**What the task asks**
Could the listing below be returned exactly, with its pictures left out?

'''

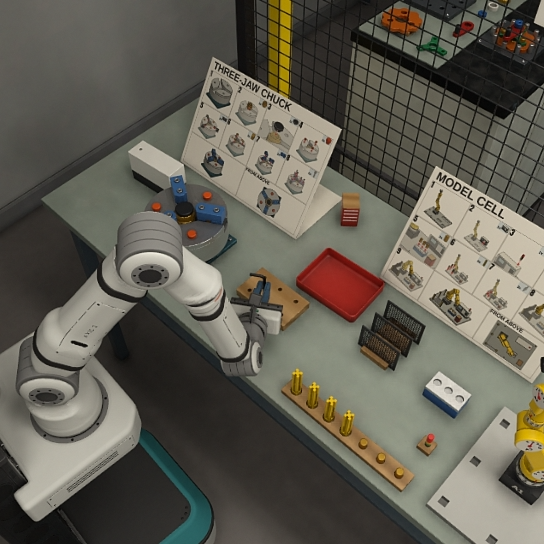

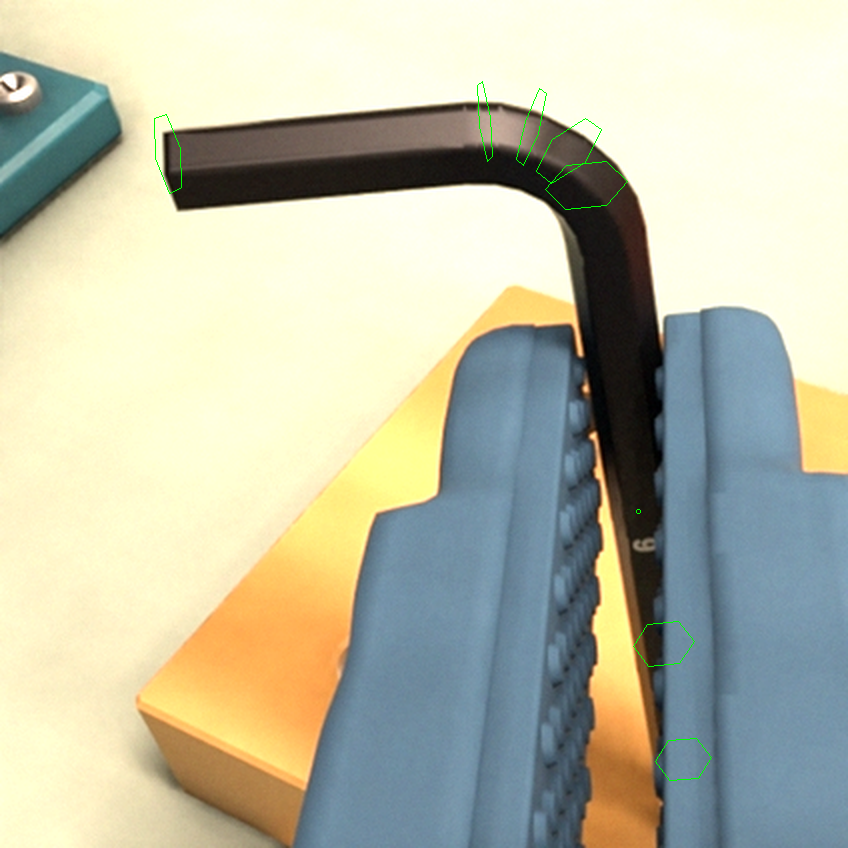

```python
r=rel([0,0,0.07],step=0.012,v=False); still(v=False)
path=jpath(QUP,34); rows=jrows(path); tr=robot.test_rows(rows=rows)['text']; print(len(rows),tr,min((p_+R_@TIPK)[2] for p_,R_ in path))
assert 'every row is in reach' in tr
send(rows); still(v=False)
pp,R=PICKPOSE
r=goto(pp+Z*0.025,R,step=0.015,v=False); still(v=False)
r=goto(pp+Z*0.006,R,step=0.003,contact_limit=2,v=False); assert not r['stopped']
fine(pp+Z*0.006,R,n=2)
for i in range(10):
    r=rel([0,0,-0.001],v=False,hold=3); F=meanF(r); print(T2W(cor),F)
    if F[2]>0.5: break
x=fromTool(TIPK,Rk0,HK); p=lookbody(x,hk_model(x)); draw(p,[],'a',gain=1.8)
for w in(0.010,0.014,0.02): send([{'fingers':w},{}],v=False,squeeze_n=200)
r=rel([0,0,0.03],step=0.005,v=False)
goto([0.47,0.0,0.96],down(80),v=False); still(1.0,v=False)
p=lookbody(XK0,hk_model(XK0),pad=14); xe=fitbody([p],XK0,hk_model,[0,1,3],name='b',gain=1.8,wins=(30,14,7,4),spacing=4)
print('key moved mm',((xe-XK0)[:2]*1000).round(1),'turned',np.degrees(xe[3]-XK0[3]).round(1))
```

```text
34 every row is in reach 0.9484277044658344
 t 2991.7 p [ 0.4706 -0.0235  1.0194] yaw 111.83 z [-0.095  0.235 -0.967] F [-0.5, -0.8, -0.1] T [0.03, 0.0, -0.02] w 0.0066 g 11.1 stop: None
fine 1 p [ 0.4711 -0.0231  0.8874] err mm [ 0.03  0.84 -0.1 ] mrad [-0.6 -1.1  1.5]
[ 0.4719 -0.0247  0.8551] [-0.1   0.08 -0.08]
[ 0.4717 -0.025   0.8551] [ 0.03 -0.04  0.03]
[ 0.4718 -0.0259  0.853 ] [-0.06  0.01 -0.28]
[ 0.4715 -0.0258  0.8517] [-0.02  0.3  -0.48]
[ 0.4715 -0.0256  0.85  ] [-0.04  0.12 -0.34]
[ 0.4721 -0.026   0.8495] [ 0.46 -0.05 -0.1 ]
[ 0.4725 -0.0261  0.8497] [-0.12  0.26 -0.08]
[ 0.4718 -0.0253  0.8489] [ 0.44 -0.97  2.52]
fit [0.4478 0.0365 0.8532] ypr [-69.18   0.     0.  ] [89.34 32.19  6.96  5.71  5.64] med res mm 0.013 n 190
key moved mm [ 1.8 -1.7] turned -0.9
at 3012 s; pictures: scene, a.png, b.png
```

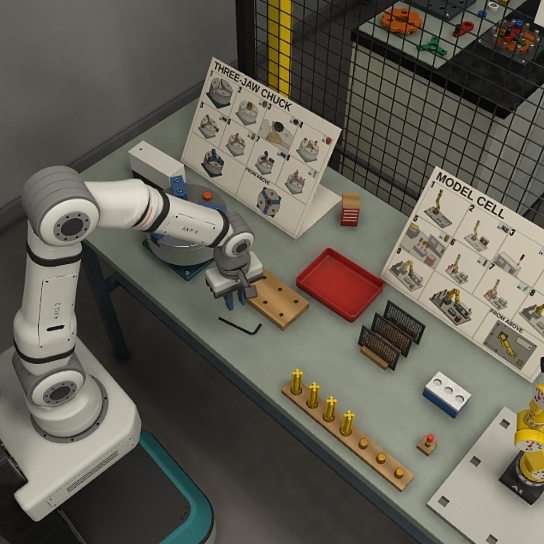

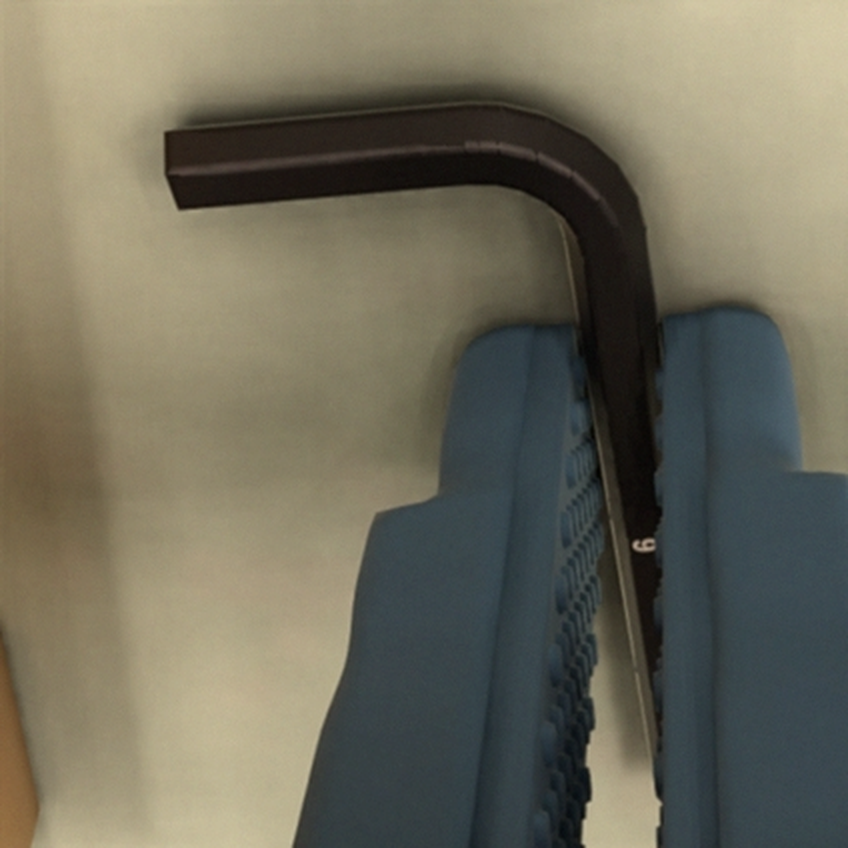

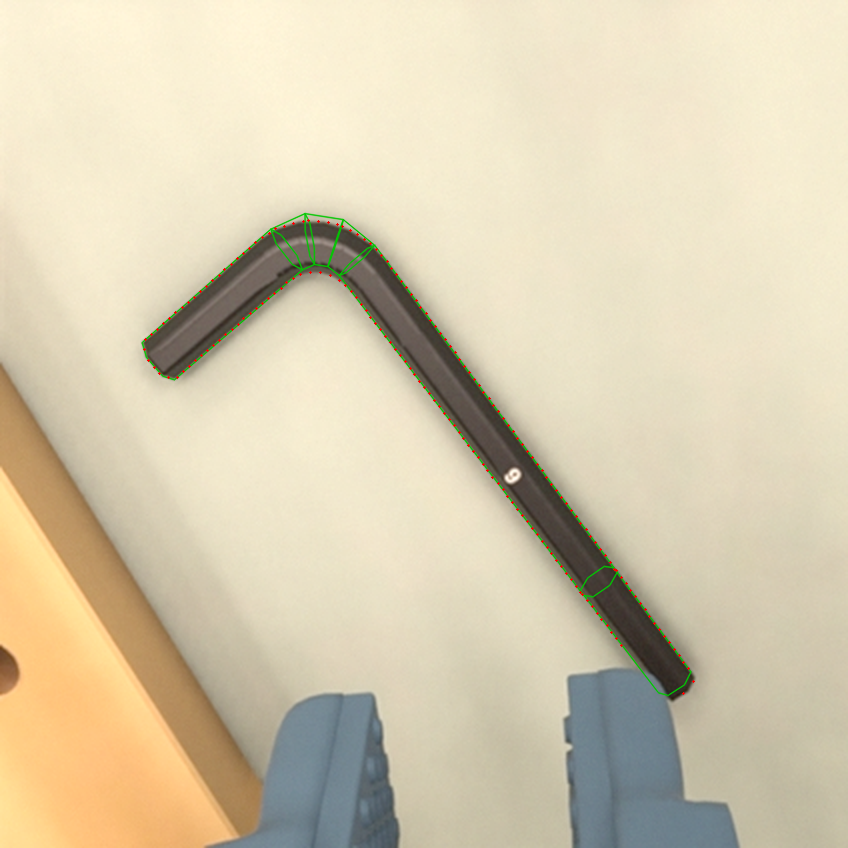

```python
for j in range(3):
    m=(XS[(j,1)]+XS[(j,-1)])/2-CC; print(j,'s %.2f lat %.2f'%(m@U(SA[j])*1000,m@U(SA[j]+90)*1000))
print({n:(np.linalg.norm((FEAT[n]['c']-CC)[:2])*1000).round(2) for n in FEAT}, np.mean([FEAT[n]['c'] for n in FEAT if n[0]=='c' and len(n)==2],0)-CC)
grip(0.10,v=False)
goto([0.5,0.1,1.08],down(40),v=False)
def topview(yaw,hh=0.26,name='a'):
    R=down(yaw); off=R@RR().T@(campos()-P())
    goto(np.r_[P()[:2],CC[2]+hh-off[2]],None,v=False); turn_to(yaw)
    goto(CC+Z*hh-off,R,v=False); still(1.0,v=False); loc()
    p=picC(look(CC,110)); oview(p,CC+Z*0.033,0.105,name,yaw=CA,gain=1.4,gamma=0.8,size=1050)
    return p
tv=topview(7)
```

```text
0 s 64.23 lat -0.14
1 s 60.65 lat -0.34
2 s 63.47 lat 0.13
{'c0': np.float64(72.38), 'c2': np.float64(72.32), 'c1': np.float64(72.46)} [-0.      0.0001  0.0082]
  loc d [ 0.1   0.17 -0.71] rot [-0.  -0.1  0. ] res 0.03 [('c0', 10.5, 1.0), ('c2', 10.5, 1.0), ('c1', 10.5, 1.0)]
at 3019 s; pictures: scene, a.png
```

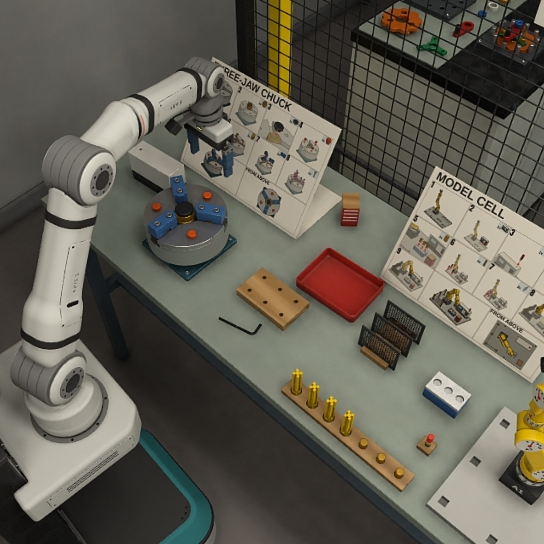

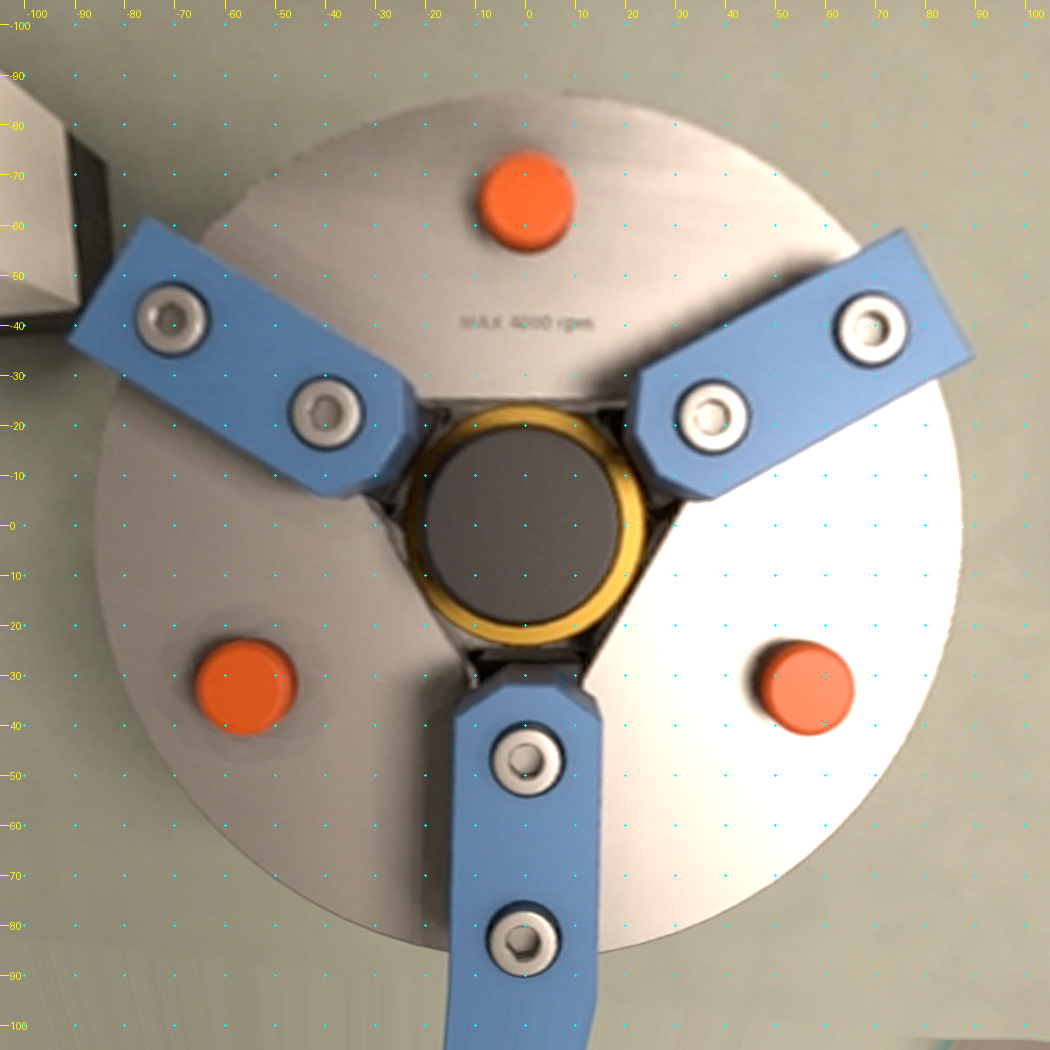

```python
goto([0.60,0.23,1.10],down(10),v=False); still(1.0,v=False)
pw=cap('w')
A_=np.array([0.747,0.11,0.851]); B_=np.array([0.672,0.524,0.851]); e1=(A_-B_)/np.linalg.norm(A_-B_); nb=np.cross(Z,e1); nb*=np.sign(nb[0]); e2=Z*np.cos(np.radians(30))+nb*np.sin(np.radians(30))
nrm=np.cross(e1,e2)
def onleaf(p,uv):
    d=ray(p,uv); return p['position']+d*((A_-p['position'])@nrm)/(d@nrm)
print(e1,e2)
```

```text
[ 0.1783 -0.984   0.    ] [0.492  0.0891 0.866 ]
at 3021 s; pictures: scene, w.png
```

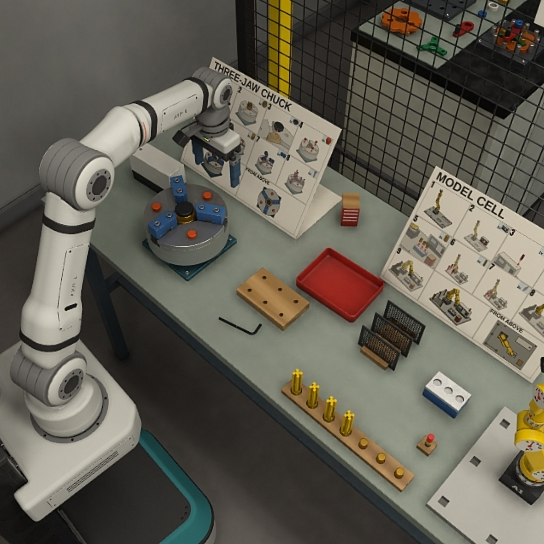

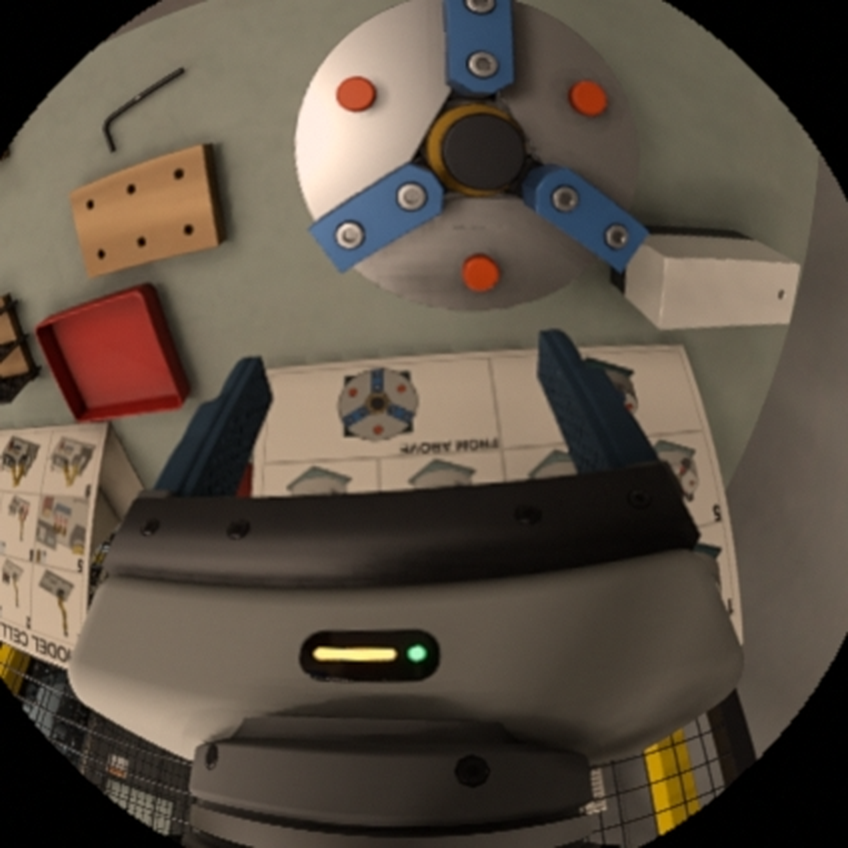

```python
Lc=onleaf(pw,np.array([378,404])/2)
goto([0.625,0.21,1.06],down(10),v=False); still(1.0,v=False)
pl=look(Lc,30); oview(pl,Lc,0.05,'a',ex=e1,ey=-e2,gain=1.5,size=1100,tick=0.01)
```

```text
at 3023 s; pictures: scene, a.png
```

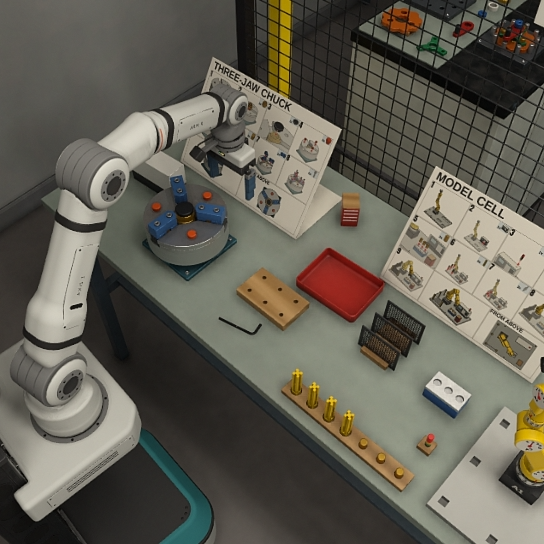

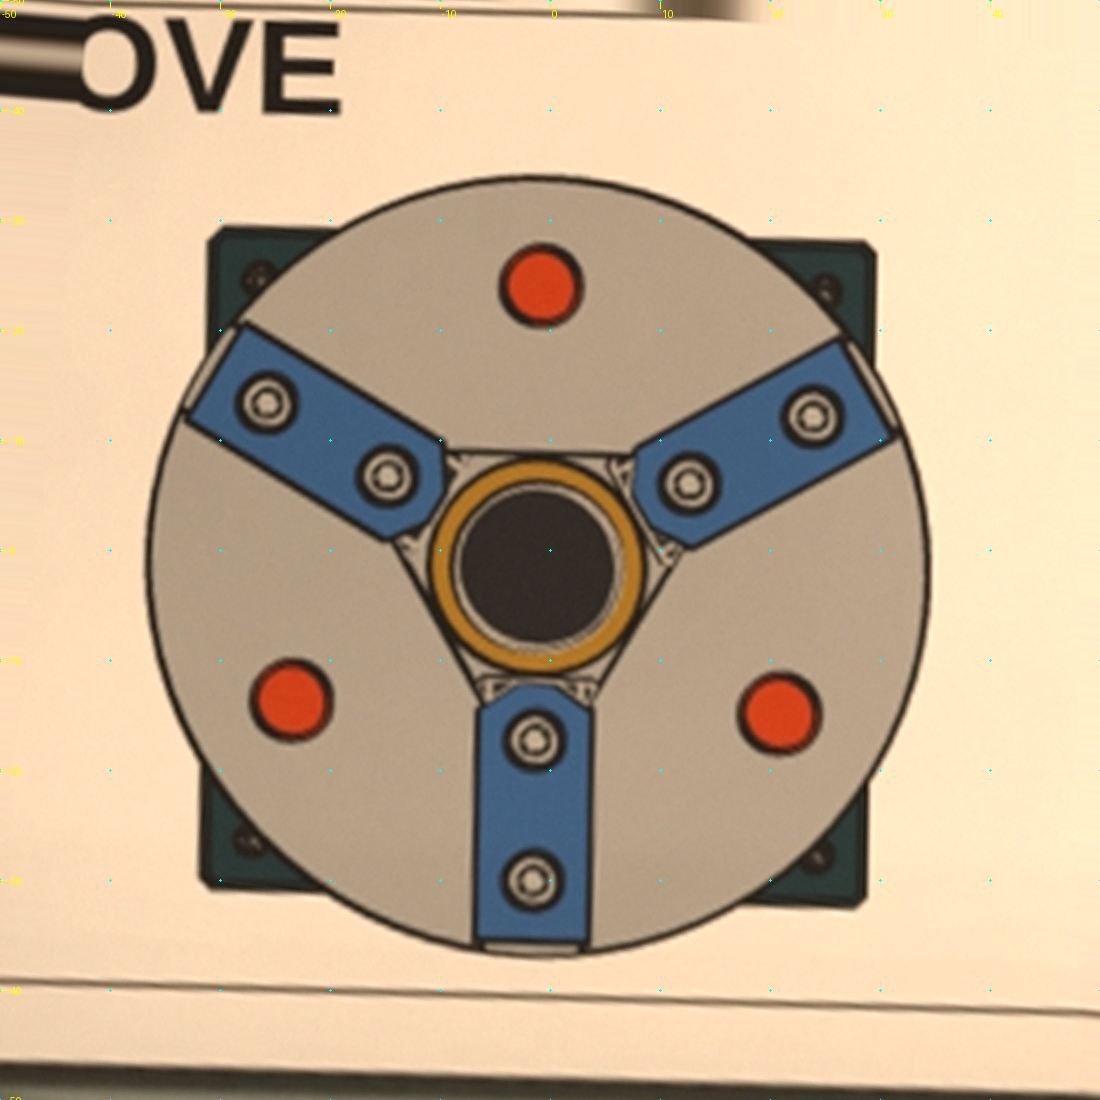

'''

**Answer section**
```python
r=rel([0,0,0.07],step=0.012,v=False); still(v=False)
path=jpath(QUP,34); rows=jrows(path); tr=robot.test_rows(rows=rows)['text']; print(len(rows),tr,min((p_+R_@TIPK)[2] for p_,R_ in path))
assert 'every row is in reach' in tr
send(rows); still(v=False)
pp,R=PICKPOSE
r=goto(pp+Z*0.025,R,step=0.015,v=False); still(v=False)
r=goto(pp+Z*0.006,R,step=0.003,contact_limit=2,v=False); assert not r['stopped']
fine(pp+Z*0.006,R,n=2)
for i in range(10):
    r=rel([0,0,-0.001],v=False,hold=3); F=meanF(r); print(T2W(cor),F)
    if F[2]>0.5: break
x=fromTool(TIPK,Rk0,HK); p=lookbody(x,hk_model(x)); draw(p,[],'a',gain=1.8)
for w in(0.010,0.014,0.02): send([{'fingers':w},{}],v=False,squeeze_n=200)
r=rel([0,0,0.03],step=0.005,v=False)
goto([0.47,0.0,0.96],down(80),v=False); still(1.0,v=False)
p=lookbody(XK0,hk_model(XK0),pad=14); xe=fitbody([p],XK0,hk_model,[0,1,3],name='b',gain=1.8,wins=(30,14,7,4),spacing=4)
print('key moved mm',((xe-XK0)[:2]*1000).round(1),'turned',np.degrees(xe[3]-XK0[3]).round(1))
```

```text
34 every row is in reach 0.9484277044658344
 t 2991.7 p [ 0.4706 -0.0235  1.0194] yaw 111.83 z [-0.095  0.235 -0.967] F [-0.5, -0.8, -0.1] T [0.03, 0.0, -0.02] w 0.0066 g 11.1 stop: None
fine 1 p [ 0.4711 -0.0231  0.8874] err mm [ 0.03  0.84 -0.1 ] mrad [-0.6 -1.1  1.5]
[ 0.4719 -0.0247  0.8551] [-0.1   0.08 -0.08]
[ 0.4717 -0.025   0.8551] [ 0.03 -0.04  0.03]
[ 0.4718 -0.0259  0.853 ] [-0.06  0.01 -0.28]
[ 0.4715 -0.0258  0.8517] [-0.02  0.3  -0.48]
[ 0.4715 -0.0256  0.85  ] [-0.04  0.12 -0.34]
[ 0.4721 -0.026   0.8495] [ 0.46 -0.05 -0.1 ]
[ 0.4725 -0.0261  0.8497] [-0.12  0.26 -0.08]
[ 0.4718 -0.0253  0.8489] [ 0.44 -0.97  2.52]
fit [0.4478 0.0365 0.8532] ypr [-69.18   0.     0.  ] [89.34 32.19  6.96  5.71  5.64] med res mm 0.013 n 190
key moved mm [ 1.8 -1.7] turned -0.9
at 3012 s; pictures: scene, a.png, b.png
```




```python
for j in range(3):
    m=(XS[(j,1)]+XS[(j,-1)])/2-CC; print(j,'s %.2f lat %.2f'%(m@U(SA[j])*1000,m@U(SA[j]+90)*1000))
print({n:(np.linalg.norm((FEAT[n]['c']-CC)[:2])*1000).round(2) for n in FEAT}, np.mean([FEAT[n]['c'] for n in FEAT if n[0]=='c' and len(n)==2],0)-CC)
grip(0.10,v=False)
goto([0.5,0.1,1.08],down(40),v=False)
def topview(yaw,hh=0.26,name='a'):
    R=down(yaw); off=R@RR().T@(campos()-P())
    goto(np.r_[P()[:2],CC[2]+hh-off[2]],None,v=False); turn_to(yaw)
    goto(CC+Z*hh-off,R,v=False); still(1.0,v=False); loc()
    p=picC(look(CC,110)); oview(p,CC+Z*0.033,0.105,name,yaw=CA,gain=1.4,gamma=0.8,size=1050)
    return p
tv=topview(7)
```

```text
0 s 64.23 lat -0.14
1 s 60.65 lat -0.34
2 s 63.47 lat 0.13
{'c0': np.float64(72.38), 'c2': np.float64(72.32), 'c1': np.float64(72.46)} [-0.      0.0001  0.0082]
  loc d [ 0.1   0.17 -0.71] rot [-0.  -0.1  0. ] res 0.03 [('c0', 10.5, 1.0), ('c2', 10.5, 1.0), ('c1', 10.5, 1.0)]
at 3019 s; pictures: scene, a.png
```



```python
goto([0.60,0.23,1.10],down(10),v=False); still(1.0,v=False)
pw=cap('w')
A_=np.array([0.747,0.11,0.851]); B_=np.array([0.672,0.524,0.851]); e1=(A_-B_)/np.linalg.norm(A_-B_); nb=np.cross(Z,e1); nb*=np.sign(nb[0]); e2=Z*np.cos(np.radians(30))+nb*np.sin(np.radians(30))
nrm=np.cross(e1,e2)
def onleaf(p,uv):
    d=ray(p,uv); return p['position']+d*((A_-p['position'])@nrm)/(d@nrm)
print(e1,e2)
```

```text
[ 0.1783 -0.984   0.    ] [0.492  0.0891 0.866 ]
at 3021 s; pictures: scene, w.png
```



```python
Lc=onleaf(pw,np.array([378,404])/2)
goto([0.625,0.21,1.06],down(10),v=False); still(1.0,v=False)
pl=look(Lc,30); oview(pl,Lc,0.05,'a',ex=e1,ey=-e2,gain=1.5,size=1100,tick=0.01)
```

```text
at 3023 s; pictures: scene, a.png
```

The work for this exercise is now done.